Finally, one factor that may slow down the creation of new morphology is that ultimate hallmark of a complex society-literacy. In fluent speech, there are no real spaces between words, so when two words frequently appear together they can easily fuse into one. In the written language, however, the word takes on a visible independent existence, reinforcing speakers’ perception of the border between words. This doesn’t mean that new fusions ain’t never gonna happen in literate societies. But the rate at which new fusions occur may be substantially reduced. In short, writing may be a counterforce that retards the emergence of more complex word structures.

No one knows whether the three factors above are the whole truth about the inverse correlation between the complexity of society and of morphology. But at least there are plausible explanations that make the relation between the structure of words and the structure of a society less than a complete mystery. Unfortunately, the same cannot be said of another statistical correlation, which has recently been demonstrated in a different area of language.

SOUND SYSTEM

Languages vary considerably in the size of their sound inventories. Rotokas from Papua New Guinea has only six distinct consonants (p, t, k, b, d, g), Hawaiian has eight, but the!Xoo language from Botswana has forty-seven non-click consonants and seventy-eight different clicks that appear at the beginning of words. The number of vowels also varies considerably: many Australian languages have just three (u, a, i), Rotokas and Hawaiian have five each (a, e, i, o, u), whereas English has around twelve or thirteen vowels (depending on variety) and eight diphthongs. The overall number of sounds in Rotokas is thus only eleven (six consonants and five vowels), whereas in!Xoo it amounts to more than 140.

In 2007, the linguists Jennifer Hay and Laurie Bauer published the results of a statistical analysis of the sound inventories of over two hundred languages. They discovered that there is a significant correlation between the number of speakers and the size of the sound inventory: the smaller the society, the fewer distinct vowels and consonants the language tends to have; the larger the number of speakers, the larger the number of sounds. Of course, this is only a statistical correlation: it does not mean that every single language of small societies must have a small inventory of sounds and vice versa. Malay, spoken by more than seventeen million people, has only six vowels and sixteen consonants, so twenty-two sounds in total. Faroese, on the other hand, has fewer than fifty thousand speakers but sports around fifty sounds (thirty-nine consonants and more than ten vowels), more than twice the number in Malay.

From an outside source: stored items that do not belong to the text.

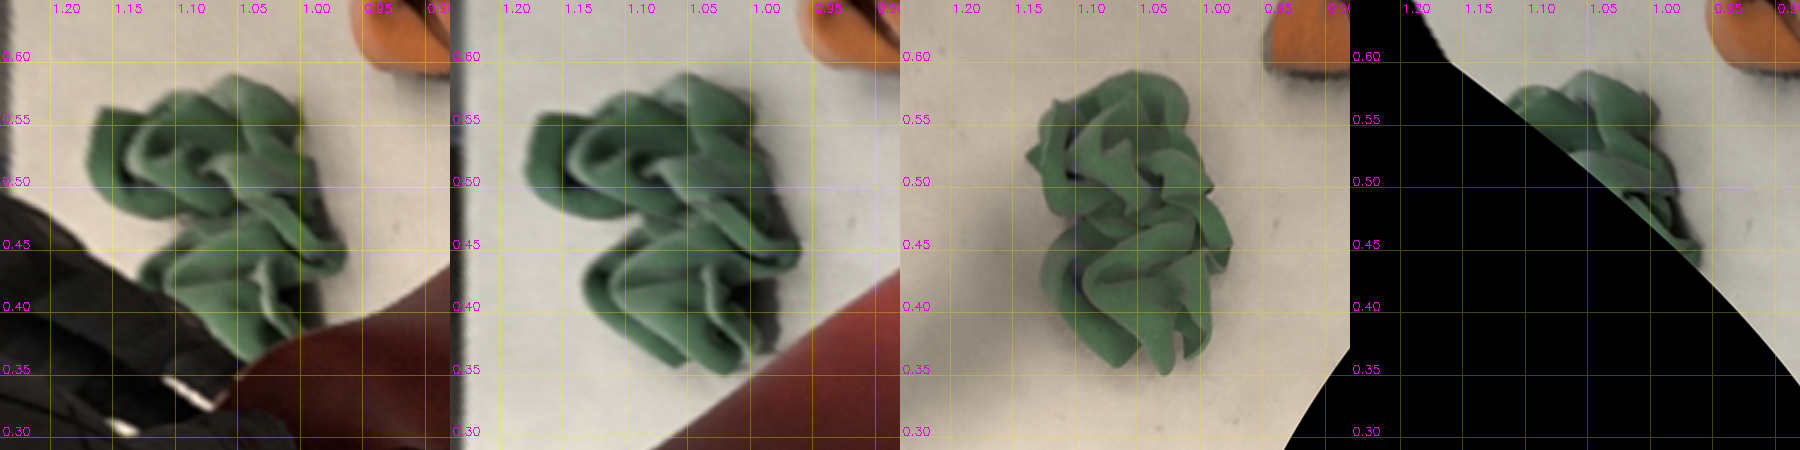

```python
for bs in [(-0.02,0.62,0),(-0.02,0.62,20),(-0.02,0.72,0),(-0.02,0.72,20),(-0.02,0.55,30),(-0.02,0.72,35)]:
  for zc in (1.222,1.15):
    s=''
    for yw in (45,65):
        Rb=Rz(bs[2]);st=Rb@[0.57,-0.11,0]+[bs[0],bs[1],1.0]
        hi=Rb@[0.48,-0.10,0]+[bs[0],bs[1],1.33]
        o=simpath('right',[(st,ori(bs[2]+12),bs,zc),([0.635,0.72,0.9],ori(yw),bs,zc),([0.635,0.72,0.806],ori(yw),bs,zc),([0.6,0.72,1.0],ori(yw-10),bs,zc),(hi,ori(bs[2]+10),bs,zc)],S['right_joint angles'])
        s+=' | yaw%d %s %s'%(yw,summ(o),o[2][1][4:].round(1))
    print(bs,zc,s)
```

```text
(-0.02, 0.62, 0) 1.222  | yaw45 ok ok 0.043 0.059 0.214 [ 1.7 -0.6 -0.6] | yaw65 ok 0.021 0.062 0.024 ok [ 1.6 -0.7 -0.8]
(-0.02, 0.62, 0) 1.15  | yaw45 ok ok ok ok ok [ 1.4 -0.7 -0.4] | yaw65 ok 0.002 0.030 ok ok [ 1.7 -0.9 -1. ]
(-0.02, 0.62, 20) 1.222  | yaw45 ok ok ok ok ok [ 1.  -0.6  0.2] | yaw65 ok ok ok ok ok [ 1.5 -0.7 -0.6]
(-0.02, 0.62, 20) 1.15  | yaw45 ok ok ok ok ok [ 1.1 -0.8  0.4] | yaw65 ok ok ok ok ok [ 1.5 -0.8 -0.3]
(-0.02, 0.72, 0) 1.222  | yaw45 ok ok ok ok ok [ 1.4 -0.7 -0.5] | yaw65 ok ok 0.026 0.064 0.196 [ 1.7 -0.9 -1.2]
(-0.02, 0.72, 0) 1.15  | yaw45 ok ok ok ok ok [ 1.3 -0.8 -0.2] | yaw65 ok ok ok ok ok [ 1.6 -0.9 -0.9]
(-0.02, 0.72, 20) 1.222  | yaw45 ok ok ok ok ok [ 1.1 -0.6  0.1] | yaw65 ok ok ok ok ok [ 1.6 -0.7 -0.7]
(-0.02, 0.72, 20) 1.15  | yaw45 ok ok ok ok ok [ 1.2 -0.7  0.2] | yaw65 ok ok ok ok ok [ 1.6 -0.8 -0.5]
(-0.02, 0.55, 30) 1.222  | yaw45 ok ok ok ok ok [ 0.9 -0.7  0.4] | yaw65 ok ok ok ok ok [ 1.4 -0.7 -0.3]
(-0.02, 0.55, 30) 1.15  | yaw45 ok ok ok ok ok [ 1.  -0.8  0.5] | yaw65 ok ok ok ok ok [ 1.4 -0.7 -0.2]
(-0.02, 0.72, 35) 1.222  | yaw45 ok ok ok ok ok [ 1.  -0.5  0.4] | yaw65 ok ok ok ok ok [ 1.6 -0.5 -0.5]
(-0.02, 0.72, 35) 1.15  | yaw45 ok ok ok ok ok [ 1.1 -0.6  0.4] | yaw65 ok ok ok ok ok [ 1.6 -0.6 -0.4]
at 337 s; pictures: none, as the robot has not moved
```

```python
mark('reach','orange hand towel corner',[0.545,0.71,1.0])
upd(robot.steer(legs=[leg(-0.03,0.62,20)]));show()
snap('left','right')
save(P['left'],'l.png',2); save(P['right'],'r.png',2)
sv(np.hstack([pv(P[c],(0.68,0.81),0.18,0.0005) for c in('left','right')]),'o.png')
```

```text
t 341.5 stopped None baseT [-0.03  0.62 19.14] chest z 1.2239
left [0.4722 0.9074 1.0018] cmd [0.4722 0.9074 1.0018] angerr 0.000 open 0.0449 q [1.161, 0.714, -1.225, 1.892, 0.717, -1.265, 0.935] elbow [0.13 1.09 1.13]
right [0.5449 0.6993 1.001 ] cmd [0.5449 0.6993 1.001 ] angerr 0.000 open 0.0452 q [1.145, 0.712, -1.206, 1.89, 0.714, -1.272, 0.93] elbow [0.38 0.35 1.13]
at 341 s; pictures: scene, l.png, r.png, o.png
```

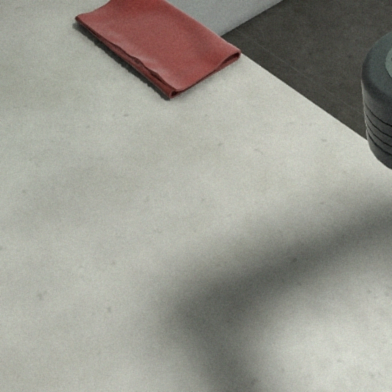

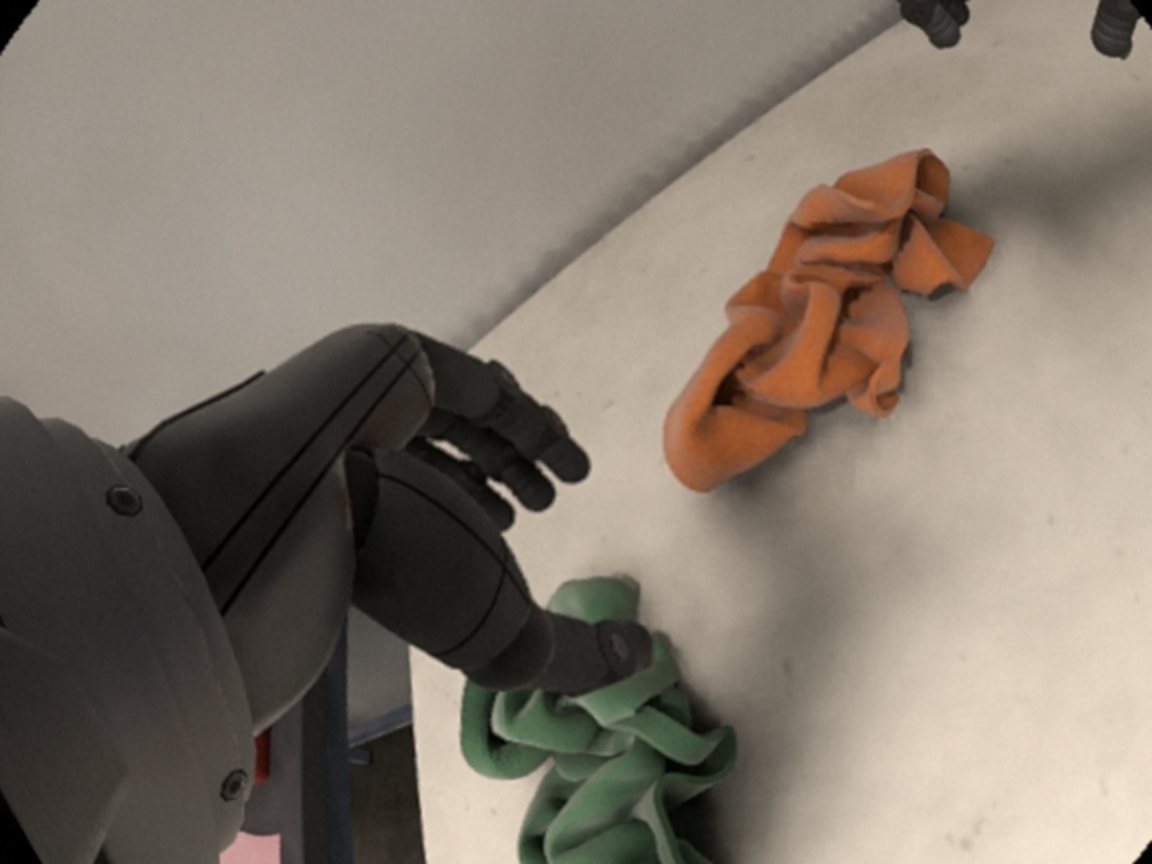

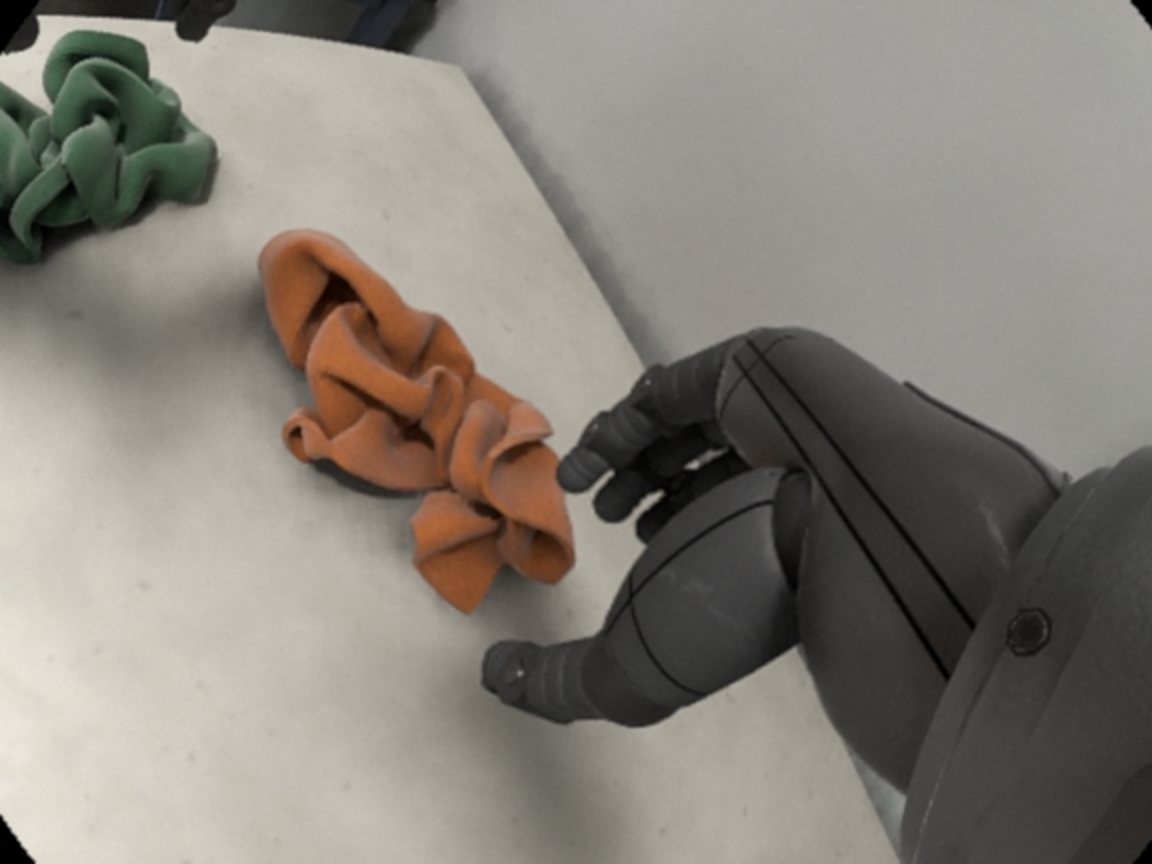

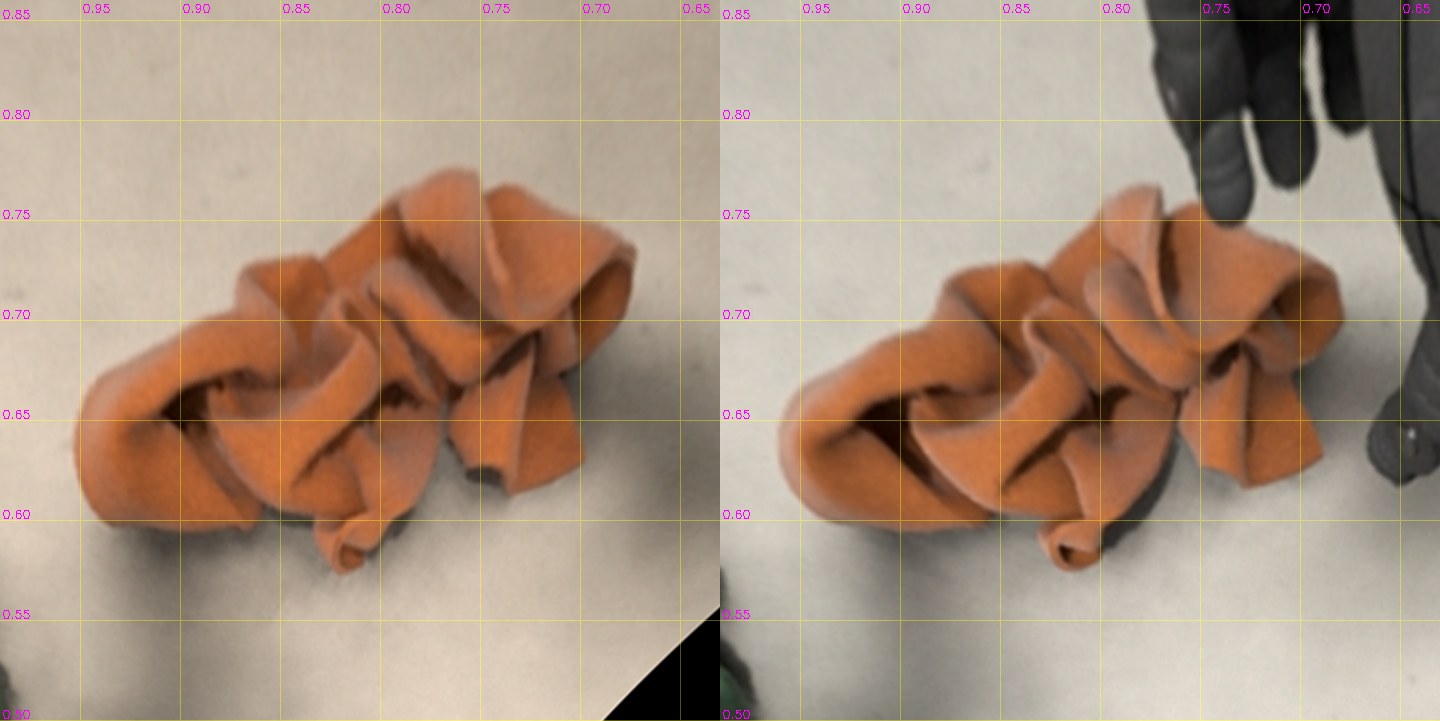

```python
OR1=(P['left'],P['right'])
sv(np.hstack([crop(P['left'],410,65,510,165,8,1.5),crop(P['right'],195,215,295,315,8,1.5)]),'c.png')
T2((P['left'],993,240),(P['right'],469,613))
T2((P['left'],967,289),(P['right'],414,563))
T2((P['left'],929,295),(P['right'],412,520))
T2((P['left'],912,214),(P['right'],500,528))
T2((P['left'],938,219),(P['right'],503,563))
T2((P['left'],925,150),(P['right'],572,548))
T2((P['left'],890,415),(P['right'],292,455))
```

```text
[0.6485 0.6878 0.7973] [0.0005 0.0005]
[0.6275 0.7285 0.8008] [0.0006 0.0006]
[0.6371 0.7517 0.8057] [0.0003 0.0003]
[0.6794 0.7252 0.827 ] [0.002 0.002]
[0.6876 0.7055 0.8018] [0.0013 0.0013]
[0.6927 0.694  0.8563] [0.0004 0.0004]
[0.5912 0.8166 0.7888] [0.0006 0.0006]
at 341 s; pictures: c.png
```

Still, as far as statistical correlations go, this one seems pretty robust, so the only plausible conclusion is that there is something about the modes of communication in small societies that favors smaller sound inventories, whereas something about large societies tends to make new phonemes more likely to emerge. The problem is that no one has yet come up with any compelling explanation for why this should be so. One factor that could be relevant, perhaps, is contact with other languages or dialects. As opposed to word structure, which tends to be simplified as a result of contact, a language’s sound inventory not uncommonly increases due to contact with other languages. For instance, when sufficiently many words with a “foreign” sound are borrowed, the sound can eventually be integrated into the native system. If such contact-induced changes are less likely in smaller and more isolated societies, that fact might go some way toward explaining their smaller sound inventories. But this clearly cannot be the whole story.

SUBORDINATION

Finally, there is one area of language whose relation to the complexity of society may after all correspond to the considered opinion of the man in the street: this is the complexity of sentences and, in particular, the reliance on subordinate clauses. Subordination is a syntactic process that is often touted (by syntacticians, at least) as the jewel in the crown of language, and the best example for the ingenuity of its design: the ability to subsume a whole clause within another. With subordination, we can produce expressions of increasing complexity that nevertheless remain coherent and comprehensible:

I must have told you about that seal

I must have told you about that seal[which was eyeing a fish]

I must have told you about that seal[which was eyeing a fish[that kept jumping in and out of the icy water]]

And there is no need to stop there, because in theory the mechanisms of subordination allow the sentence to go on and on for as long as there is breath to spare:

I must have told you about that quarrelsome seal [which was eyeing a disenchanted but rather attractive fish [that kept jumping in and out of the icy water [without paying the least attention to the heated debate [being conducted by a phlegmatic walrus and two young oysters [who had recently been tipped off by a whale with connections in high places [that the government was about to introduce speed limits on swimming in the reef area [due to the overcrowding [caused by the recent influx of new tuna immigrants from the Indian Ocean [where temperatures rose so much last year [that…]]]]]]]]]]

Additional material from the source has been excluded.